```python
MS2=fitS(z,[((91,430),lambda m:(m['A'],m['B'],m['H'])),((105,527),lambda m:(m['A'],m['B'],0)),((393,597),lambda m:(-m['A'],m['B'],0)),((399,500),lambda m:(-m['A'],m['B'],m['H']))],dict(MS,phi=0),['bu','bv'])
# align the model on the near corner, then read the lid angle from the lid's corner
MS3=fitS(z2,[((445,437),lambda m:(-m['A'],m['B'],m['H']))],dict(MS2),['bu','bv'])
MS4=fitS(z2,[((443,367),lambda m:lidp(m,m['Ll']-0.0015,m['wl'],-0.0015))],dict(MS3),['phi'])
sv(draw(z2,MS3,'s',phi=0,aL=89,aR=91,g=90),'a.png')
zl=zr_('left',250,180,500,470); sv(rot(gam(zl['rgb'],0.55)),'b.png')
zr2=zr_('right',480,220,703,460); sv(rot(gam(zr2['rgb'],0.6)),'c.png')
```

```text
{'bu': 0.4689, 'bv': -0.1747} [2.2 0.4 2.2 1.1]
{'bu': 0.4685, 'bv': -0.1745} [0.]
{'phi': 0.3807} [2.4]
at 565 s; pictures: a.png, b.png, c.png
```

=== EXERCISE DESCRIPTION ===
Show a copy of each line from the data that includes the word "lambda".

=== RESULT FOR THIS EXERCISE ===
MS2=fitS(z,[((91,430),lambda m:(m['A'],m['B'],m['H'])),((105,527),lambda m:(m['A'],m['B'],0)),((393,597),lambda m:(-m['A'],m['B'],0)),((399,500),lambda m:(-m['A'],m['B'],m['H']))],dict(MS,phi=0),['bu','bv'])
MS3=fitS(z2,[((445,437),lambda m:(-m['A'],m['B'],m['H']))],dict(MS2),['bu','bv'])
MS4=fitS(z2,[((443,367),lambda m:lidp(m,m['Ll']-0.0015,m['wl'],-0.0015))],dict(MS3),['phi'])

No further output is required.